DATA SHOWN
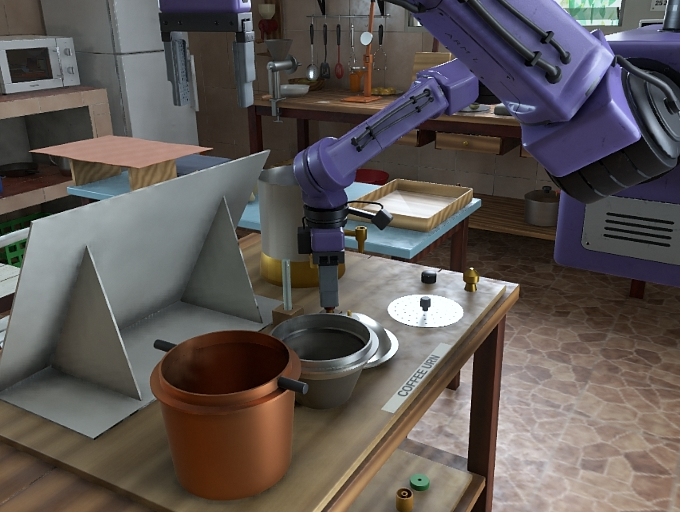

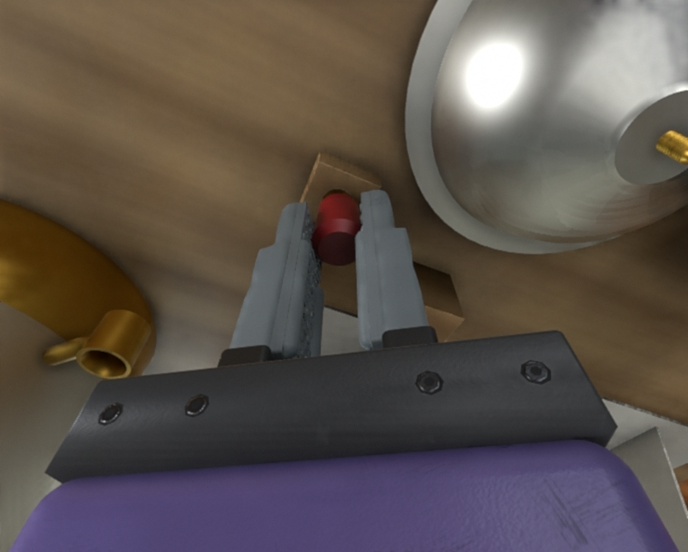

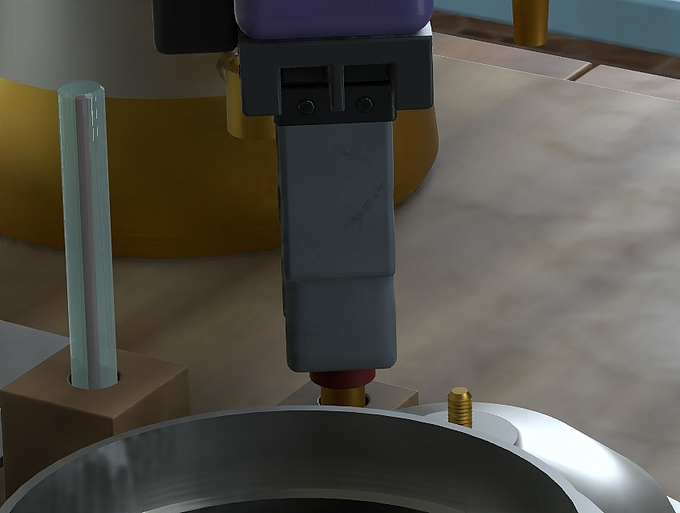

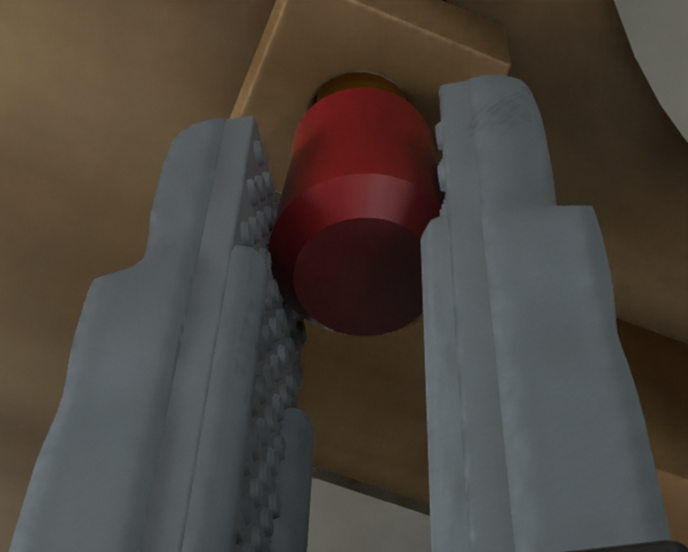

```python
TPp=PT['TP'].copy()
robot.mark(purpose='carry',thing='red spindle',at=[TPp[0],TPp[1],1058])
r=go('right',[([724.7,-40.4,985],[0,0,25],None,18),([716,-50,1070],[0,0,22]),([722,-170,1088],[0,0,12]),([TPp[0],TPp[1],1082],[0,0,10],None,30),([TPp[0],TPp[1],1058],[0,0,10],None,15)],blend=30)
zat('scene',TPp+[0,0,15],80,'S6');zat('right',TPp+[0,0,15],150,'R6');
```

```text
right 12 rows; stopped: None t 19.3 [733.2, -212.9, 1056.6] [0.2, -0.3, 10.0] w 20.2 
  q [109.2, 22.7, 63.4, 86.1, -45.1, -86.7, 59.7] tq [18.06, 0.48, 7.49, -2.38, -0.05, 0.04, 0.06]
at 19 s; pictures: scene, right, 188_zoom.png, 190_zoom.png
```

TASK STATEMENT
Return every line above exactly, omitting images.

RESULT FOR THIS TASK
```python
TPp=PT['TP'].copy()
robot.mark(purpose='carry',thing='red spindle',at=[TPp[0],TPp[1],1058])
r=go('right',[([724.7,-40.4,985],[0,0,25],None,18),([716,-50,1070],[0,0,22]),([722,-170,1088],[0,0,12]),([TPp[0],TPp[1],1082],[0,0,10],None,30),([TPp[0],TPp[1],1058],[0,0,10],None,15)],blend=30)
zat('scene',TPp+[0,0,15],80,'S6');zat('right',TPp+[0,0,15],150,'R6');
```

```text
right 12 rows; stopped: None t 19.3 [733.2, -212.9, 1056.6] [0.2, -0.3, 10.0] w 20.2 
  q [109.2, 22.7, 63.4, 86.1, -45.1, -86.7, 59.7] tq [18.06, 0.48, 7.49, -2.38, -0.05, 0.04, 0.06]
at 19 s; pictures: scene, right, 188_zoom.png, 190_zoom.png
```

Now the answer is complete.